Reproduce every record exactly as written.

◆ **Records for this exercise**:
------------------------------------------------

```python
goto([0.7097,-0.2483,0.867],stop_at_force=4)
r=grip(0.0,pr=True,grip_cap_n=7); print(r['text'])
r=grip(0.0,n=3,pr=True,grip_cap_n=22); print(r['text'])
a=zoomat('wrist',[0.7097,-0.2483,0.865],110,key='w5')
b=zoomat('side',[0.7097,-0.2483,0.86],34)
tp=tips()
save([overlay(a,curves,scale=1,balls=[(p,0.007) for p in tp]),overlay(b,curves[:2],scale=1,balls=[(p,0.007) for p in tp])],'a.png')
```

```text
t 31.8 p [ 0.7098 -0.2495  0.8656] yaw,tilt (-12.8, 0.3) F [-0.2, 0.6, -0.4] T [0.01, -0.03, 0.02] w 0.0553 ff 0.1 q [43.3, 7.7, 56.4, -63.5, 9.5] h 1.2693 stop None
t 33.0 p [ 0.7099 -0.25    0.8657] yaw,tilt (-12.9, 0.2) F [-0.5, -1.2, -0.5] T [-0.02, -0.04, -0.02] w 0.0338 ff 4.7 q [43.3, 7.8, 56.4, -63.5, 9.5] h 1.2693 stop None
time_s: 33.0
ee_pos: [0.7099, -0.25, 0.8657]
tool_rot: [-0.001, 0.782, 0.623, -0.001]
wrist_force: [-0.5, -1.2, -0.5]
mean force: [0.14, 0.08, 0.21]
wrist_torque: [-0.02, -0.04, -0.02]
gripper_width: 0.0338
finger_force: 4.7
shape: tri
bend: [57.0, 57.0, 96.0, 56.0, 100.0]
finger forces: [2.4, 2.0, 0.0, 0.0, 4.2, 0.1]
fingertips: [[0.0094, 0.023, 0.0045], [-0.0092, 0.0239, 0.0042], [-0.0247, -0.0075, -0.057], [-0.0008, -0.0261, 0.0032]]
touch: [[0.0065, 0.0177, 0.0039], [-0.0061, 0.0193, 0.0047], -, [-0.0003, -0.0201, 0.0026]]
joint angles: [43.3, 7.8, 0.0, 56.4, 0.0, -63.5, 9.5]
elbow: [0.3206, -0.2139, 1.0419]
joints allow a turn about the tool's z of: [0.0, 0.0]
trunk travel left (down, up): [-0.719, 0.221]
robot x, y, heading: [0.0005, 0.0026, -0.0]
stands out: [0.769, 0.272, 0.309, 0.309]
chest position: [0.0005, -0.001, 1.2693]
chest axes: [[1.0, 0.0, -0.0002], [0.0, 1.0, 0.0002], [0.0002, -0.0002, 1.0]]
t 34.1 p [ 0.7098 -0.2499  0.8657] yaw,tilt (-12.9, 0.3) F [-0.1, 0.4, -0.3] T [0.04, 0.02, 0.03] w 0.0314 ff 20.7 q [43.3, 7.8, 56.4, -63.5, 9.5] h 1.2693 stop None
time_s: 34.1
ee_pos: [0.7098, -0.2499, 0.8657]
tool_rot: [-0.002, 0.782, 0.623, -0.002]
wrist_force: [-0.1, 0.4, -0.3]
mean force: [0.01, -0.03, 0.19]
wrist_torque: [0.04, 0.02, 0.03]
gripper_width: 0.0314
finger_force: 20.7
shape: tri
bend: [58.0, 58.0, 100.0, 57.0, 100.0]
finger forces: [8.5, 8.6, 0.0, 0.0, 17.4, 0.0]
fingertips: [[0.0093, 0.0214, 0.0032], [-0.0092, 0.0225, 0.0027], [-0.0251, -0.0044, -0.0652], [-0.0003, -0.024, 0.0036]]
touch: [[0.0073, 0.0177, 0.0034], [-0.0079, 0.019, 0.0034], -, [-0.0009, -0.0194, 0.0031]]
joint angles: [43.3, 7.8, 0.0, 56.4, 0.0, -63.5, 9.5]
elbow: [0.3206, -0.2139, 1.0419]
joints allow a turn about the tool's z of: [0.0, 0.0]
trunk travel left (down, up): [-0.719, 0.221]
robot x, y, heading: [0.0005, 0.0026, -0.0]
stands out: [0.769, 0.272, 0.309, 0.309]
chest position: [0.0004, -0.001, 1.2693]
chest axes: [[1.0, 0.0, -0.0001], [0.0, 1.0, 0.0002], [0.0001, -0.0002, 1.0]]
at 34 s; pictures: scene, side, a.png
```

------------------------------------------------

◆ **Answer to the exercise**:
```python
goto([0.7097,-0.2483,0.867],stop_at_force=4)
r=grip(0.0,pr=True,grip_cap_n=7); print(r['text'])
r=grip(0.0,n=3,pr=True,grip_cap_n=22); print(r['text'])
a=zoomat('wrist',[0.7097,-0.2483,0.865],110,key='w5')
b=zoomat('side',[0.7097,-0.2483,0.86],34)
tp=tips()
save([overlay(a,curves,scale=1,balls=[(p,0.007) for p in tp]),overlay(b,curves[:2],scale=1,balls=[(p,0.007) for p in tp])],'a.png')
```

```text
t 31.8 p [ 0.7098 -0.2495  0.8656] yaw,tilt (-12.8, 0.3) F [-0.2, 0.6, -0.4] T [0.01, -0.03, 0.02] w 0.0553 ff 0.1 q [43.3, 7.7, 56.4, -63.5, 9.5] h 1.2693 stop None
t 33.0 p [ 0.7099 -0.25    0.8657] yaw,tilt (-12.9, 0.2) F [-0.5, -1.2, -0.5] T [-0.02, -0.04, -0.02] w 0.0338 ff 4.7 q [43.3, 7.8, 56.4, -63.5, 9.5] h 1.2693 stop None
time_s: 33.0
ee_pos: [0.7099, -0.25, 0.8657]
tool_rot: [-0.001, 0.782, 0.623, -0.001]
wrist_force: [-0.5, -1.2, -0.5]
mean force: [0.14, 0.08, 0.21]
wrist_torque: [-0.02, -0.04, -0.02]
gripper_width: 0.0338
finger_force: 4.7
shape: tri
bend: [57.0, 57.0, 96.0, 56.0, 100.0]
finger forces: [2.4, 2.0, 0.0, 0.0, 4.2, 0.1]
fingertips: [[0.0094, 0.023, 0.0045], [-0.0092, 0.0239, 0.0042], [-0.0247, -0.0075, -0.057], [-0.0008, -0.0261, 0.0032]]
touch: [[0.0065, 0.0177, 0.0039], [-0.0061, 0.0193, 0.0047], -, [-0.0003, -0.0201, 0.0026]]
joint angles: [43.3, 7.8, 0.0, 56.4, 0.0, -63.5, 9.5]
elbow: [0.3206, -0.2139, 1.0419]
joints allow a turn about the tool's z of: [0.0, 0.0]
trunk travel left (down, up): [-0.719, 0.221]
robot x, y, heading: [0.0005, 0.0026, -0.0]
stands out: [0.769, 0.272, 0.309, 0.309]
chest position: [0.0005, -0.001, 1.2693]
chest axes: [[1.0, 0.0, -0.0002], [0.0, 1.0, 0.0002], [0.0002, -0.0002, 1.0]]
t 34.1 p [ 0.7098 -0.2499  0.8657] yaw,tilt (-12.9, 0.3) F [-0.1, 0.4, -0.3] T [0.04, 0.02, 0.03] w 0.0314 ff 20.7 q [43.3, 7.8, 56.4, -63.5, 9.5] h 1.2693 stop None
time_s: 34.1
ee_pos: [0.7098, -0.2499, 0.8657]
tool_rot: [-0.002, 0.782, 0.623, -0.002]
wrist_force: [-0.1, 0.4, -0.3]
mean force: [0.01, -0.03, 0.19]
wrist_torque: [0.04, 0.02, 0.03]
gripper_width: 0.0314
finger_force: 20.7
shape: tri
bend: [58.0, 58.0, 100.0, 57.0, 100.0]
finger forces: [8.5, 8.6, 0.0, 0.0, 17.4, 0.0]
fingertips: [[0.0093, 0.0214, 0.0032], [-0.0092, 0.0225, 0.0027], [-0.0251, -0.0044, -0.0652], [-0.0003, -0.024, 0.0036]]
touch: [[0.0073, 0.0177, 0.0034], [-0.0079, 0.019, 0.0034], -, [-0.0009, -0.0194, 0.0031]]
joint angles: [43.3, 7.8, 0.0, 56.4, 0.0, -63.5, 9.5]
elbow: [0.3206, -0.2139, 1.0419]
joints allow a turn about the tool's z of: [0.0, 0.0]
trunk travel left (down, up): [-0.719, 0.221]
robot x, y, heading: [0.0005, 0.0026, -0.0]
stands out: [0.769, 0.272, 0.309, 0.309]
chest position: [0.0004, -0.001, 1.2693]
chest axes: [[1.0, 0.0, -0.0001], [0.0, 1.0, 0.0002], [0.0001, -0.0002, 1.0]]
at 34 s; pictures: scene, side, a.png
```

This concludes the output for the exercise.